Sunday, November 18, 2007

I am grateful to not be raking leaves.

I woke up this Sunday morning grateful that my faith seemingly survived the Todd Snider show the night before. Today's activities were going to be at my leisure and accountable to no schedule. I tidied up my little home for my daughter's arrival on Tuesday. We are going to be together this Thanksgiving. Going over to a friends house to have Turkey and the rest.

Shortly after the noon hour, I went over to a little bicycle gear sale and purchased some pedals, base layer, knee warmers, and long-fingered gloves. I had been so restless throughout the day working inside that I once I returned home, I decided that I must go on a little ride. I put on the new pedals and was off.

I rode by a house that I was looking at a few years ago when it was for sale. There was a man in the front yard blowing leaves with his leaf blower. I was thinking to myself that could be me, but instead I am on my bike on what was becoming a somewhat soul-searching solo ride up the Blue Ridge Parkway on my very familiar first leg of my favorite training route. I was pedaling up the climb and thinking to myself what I was going to post on my (this) blog next. And then, I started to think about what I was going to eat and my mind was wandering off into the orange, red, and brown colors of the fallen leaves and long views through the woods. There were several cyclist out there on the road and it was just nice to be out there by my lonesome riding and enjoying the late fall colors and fresh mountain air. It seemed that I had not done this in a while and I thought back as to why(?). Well, I didn't come up with an answer but I know I really enjoyed just being out there.
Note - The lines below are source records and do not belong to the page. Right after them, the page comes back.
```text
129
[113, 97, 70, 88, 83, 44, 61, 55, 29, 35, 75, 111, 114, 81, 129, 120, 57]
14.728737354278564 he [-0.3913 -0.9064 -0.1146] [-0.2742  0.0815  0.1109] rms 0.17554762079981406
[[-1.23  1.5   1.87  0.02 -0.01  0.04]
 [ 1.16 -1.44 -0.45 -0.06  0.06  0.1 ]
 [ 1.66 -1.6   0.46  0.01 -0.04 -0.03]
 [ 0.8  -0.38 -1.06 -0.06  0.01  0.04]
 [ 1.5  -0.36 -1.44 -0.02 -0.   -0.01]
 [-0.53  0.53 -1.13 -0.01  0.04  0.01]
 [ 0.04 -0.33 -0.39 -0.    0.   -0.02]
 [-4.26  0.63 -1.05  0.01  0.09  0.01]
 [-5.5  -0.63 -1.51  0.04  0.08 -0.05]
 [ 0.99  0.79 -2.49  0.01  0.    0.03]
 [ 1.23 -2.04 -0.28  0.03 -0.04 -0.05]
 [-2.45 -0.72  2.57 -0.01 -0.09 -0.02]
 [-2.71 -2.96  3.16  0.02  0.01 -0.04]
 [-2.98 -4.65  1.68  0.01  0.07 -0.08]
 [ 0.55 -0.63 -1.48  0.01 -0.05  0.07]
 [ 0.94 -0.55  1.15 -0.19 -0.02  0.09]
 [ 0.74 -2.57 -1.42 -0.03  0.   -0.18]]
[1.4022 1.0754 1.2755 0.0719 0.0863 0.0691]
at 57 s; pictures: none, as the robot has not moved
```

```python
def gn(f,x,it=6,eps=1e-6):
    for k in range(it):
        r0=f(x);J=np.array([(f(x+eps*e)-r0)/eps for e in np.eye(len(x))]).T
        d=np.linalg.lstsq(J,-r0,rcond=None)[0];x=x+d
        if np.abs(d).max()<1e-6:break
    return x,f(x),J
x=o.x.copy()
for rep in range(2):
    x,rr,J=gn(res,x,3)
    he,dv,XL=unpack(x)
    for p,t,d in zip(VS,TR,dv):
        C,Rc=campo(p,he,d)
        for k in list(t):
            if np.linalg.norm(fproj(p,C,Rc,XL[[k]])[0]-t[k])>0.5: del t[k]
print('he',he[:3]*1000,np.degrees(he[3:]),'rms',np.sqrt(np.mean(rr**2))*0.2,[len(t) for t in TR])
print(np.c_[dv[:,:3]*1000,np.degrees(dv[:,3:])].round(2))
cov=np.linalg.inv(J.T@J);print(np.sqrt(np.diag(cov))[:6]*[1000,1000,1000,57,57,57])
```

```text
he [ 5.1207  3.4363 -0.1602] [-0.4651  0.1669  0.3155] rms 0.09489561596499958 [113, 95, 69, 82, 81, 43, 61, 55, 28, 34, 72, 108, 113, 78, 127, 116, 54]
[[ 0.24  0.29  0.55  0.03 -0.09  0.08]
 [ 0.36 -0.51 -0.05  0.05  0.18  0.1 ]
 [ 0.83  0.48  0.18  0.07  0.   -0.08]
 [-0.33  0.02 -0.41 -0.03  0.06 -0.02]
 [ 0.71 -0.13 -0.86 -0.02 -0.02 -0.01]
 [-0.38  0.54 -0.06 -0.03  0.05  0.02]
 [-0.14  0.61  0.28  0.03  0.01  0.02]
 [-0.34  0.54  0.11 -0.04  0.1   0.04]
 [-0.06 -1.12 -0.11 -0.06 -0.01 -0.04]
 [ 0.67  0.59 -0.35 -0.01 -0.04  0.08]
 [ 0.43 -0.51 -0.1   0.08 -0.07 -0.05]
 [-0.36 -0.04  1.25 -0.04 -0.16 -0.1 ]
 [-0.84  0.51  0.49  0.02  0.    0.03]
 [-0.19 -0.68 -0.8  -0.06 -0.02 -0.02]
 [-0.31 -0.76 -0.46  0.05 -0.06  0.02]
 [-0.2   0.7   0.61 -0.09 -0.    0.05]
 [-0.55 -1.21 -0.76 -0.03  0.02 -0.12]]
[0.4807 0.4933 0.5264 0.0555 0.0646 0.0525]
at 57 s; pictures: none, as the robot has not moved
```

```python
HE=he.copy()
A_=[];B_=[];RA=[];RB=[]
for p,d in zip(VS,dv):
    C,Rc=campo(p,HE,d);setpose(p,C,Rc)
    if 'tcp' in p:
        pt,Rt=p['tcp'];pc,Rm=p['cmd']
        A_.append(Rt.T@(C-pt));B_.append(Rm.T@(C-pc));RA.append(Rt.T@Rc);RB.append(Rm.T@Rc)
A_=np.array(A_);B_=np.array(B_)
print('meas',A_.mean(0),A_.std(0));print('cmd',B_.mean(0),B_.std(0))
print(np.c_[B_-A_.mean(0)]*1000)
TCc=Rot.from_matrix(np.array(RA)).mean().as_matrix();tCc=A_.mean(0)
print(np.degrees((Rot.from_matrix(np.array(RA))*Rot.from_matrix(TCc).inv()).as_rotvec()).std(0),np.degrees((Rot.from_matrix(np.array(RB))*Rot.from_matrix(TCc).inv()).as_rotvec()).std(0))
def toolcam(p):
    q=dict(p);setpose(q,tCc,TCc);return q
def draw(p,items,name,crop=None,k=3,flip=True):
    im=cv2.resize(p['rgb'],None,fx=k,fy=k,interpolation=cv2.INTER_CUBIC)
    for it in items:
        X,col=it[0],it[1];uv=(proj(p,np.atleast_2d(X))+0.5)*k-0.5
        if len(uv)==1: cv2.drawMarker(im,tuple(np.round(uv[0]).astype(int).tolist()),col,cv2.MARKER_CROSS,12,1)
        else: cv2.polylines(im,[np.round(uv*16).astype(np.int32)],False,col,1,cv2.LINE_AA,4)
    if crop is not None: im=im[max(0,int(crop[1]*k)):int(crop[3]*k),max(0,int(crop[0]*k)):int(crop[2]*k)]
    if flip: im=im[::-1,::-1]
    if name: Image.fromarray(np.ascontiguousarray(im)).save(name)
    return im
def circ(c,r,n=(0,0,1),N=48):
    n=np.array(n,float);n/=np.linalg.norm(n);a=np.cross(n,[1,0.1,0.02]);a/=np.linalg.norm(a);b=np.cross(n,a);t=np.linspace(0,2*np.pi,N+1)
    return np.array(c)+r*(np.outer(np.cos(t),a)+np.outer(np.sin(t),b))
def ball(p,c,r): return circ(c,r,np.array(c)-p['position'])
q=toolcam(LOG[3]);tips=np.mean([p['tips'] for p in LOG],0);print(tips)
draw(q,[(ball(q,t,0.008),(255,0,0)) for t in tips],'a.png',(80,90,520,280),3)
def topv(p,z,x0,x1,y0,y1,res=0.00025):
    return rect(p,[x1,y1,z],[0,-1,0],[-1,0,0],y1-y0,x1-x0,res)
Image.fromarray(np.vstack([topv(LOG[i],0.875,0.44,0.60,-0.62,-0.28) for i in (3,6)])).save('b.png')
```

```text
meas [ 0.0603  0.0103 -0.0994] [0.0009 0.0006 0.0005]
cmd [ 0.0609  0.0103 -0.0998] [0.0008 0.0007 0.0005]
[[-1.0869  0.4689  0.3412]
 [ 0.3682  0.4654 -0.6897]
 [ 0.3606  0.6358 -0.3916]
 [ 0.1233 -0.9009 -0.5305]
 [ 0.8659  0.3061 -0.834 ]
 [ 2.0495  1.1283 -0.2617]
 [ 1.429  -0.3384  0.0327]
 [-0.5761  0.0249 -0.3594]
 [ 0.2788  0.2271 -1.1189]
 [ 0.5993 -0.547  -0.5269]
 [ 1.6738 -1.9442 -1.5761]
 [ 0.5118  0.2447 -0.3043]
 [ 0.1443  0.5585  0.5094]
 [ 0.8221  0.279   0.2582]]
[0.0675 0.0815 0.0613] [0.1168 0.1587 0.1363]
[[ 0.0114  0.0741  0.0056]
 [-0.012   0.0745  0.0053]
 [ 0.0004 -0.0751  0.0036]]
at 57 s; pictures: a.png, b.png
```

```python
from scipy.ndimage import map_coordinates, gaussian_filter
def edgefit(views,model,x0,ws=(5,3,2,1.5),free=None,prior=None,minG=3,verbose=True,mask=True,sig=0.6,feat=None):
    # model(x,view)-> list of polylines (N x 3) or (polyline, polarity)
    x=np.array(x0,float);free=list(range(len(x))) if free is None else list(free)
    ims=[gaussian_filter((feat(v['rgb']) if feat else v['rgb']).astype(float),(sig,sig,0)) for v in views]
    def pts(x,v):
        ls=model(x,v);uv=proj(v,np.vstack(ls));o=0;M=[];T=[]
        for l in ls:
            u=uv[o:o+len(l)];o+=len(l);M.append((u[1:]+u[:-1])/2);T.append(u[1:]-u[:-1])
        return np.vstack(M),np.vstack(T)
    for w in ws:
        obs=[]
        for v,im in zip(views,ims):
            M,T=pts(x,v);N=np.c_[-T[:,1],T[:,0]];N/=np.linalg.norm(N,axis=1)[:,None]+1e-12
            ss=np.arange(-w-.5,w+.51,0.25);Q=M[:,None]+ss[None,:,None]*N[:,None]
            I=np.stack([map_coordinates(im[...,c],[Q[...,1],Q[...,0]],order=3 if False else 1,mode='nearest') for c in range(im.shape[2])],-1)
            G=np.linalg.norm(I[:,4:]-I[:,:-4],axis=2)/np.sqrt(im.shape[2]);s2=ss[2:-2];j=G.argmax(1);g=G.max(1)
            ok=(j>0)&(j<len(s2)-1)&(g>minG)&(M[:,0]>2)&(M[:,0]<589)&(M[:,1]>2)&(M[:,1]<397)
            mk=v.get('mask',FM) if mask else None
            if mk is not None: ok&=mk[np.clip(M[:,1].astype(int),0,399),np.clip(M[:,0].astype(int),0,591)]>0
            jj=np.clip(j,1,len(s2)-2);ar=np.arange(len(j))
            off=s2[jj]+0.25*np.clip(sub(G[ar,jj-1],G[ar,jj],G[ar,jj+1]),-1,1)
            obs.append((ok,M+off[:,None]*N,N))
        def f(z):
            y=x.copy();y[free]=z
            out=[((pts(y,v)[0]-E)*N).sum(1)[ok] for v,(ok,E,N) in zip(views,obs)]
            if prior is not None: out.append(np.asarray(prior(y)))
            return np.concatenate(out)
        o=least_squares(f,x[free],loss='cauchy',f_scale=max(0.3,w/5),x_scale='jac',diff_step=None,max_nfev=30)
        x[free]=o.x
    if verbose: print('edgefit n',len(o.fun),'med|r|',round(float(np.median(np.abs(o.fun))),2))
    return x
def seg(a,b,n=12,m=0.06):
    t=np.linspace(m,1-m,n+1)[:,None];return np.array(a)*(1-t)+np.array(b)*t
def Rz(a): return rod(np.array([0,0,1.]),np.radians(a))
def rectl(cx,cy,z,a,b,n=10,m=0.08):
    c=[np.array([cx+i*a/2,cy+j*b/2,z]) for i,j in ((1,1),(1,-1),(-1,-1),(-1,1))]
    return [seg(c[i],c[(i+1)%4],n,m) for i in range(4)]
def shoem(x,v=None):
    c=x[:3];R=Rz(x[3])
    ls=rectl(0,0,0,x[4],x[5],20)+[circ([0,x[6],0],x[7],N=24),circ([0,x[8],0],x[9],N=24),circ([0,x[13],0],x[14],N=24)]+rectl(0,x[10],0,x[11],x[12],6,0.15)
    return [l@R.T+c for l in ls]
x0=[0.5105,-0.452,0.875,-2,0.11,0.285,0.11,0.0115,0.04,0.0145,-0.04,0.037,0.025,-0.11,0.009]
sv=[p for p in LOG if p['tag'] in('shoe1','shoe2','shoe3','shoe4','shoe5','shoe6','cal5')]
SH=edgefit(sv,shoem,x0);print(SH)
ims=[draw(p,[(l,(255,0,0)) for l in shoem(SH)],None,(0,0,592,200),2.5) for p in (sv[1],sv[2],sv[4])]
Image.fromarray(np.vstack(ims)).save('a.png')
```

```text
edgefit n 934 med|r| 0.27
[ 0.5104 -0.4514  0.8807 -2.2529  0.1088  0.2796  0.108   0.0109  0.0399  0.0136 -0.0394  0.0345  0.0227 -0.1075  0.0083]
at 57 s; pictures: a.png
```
My ride was short. But, when I came back past that house with the guy and the leaves, he was STILL there raking leaves. Man oh man.....I'm glad that I did not buy that home, I'd probably be raking leaves and would have not got out on this mini soul-searching bicycle ride, but I wouldn't have ever known or realized it unless I was exactly where I was at the time, right now. There, riding by, grateful that I wasn't raking leaves.